Die Lohntransparenz-Richtlinie fordert eine geschlechtsunabhängige gleiche Bezahlung. Bei Abweichungen ab fünf Prozent müssen Unternehmen ab 2026 angleichen.(Bild:  C D/peopleimages.com - adobe.stock.com)
Die Lohntransparenz-Richtlinie fordert eine geschlechtsunabhängige gleiche Bezahlung. Bei Abweichungen ab fünf Prozent müssen Unternehmen ab 2026 angleichen.
(Bild: C D/peopleimages.com - adobe.stock.com)
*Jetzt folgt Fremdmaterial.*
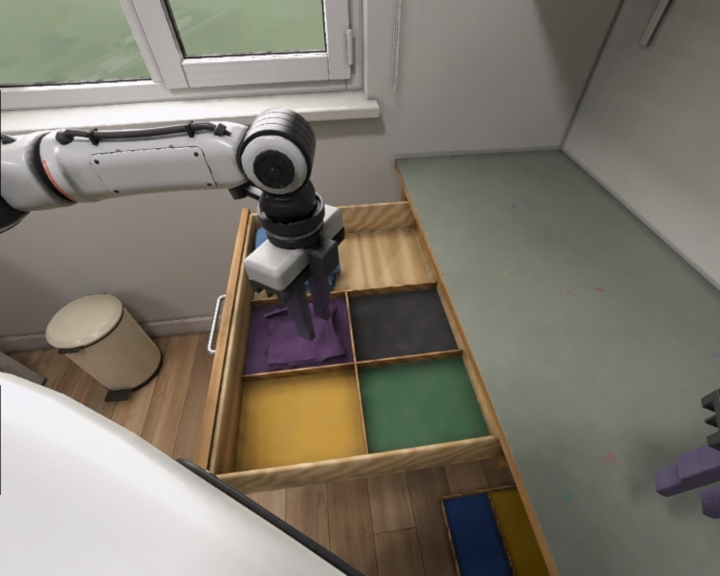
Transparenz, Wertschätzung und Respekt – auf diesen Werten basiere die Unternehmenskultur von BMW, sagt Ilka Horstmeier, Arbeitsdirektorin und Vorstandsmitglied des Münchener Automobilkonzerns. Beleg dafür: 2023 erreichte der Autobauer als erstes Unternehmen in Deutschland die höchste Zertifizierung des Fair Pay Innovation Lab (FPI). Die Auszeichnung zeigt, dass die Vergütungsstrukturen bei BMW fair gestaltet sind und es keine signifikanten Abweichungen im Gesamtvergütungspaket von Frauen und Männern gibt.

„Auf diese Auszeichnung sind wir besonders stolz“, so Horstmeier. „Sie belegt, dass unsere Vergütungsstrukturen im Hinblick auf Equal Pay wirksam sind. Faire Gehälter sind für uns eine Selbstverständlichkeit.“ Die BMW Group stehe für das Prinzip Leistung und Gegenleistung, gerechte Arbeitsbedingungen und ein von Vielfalt geprägtes Arbeitsumfeld.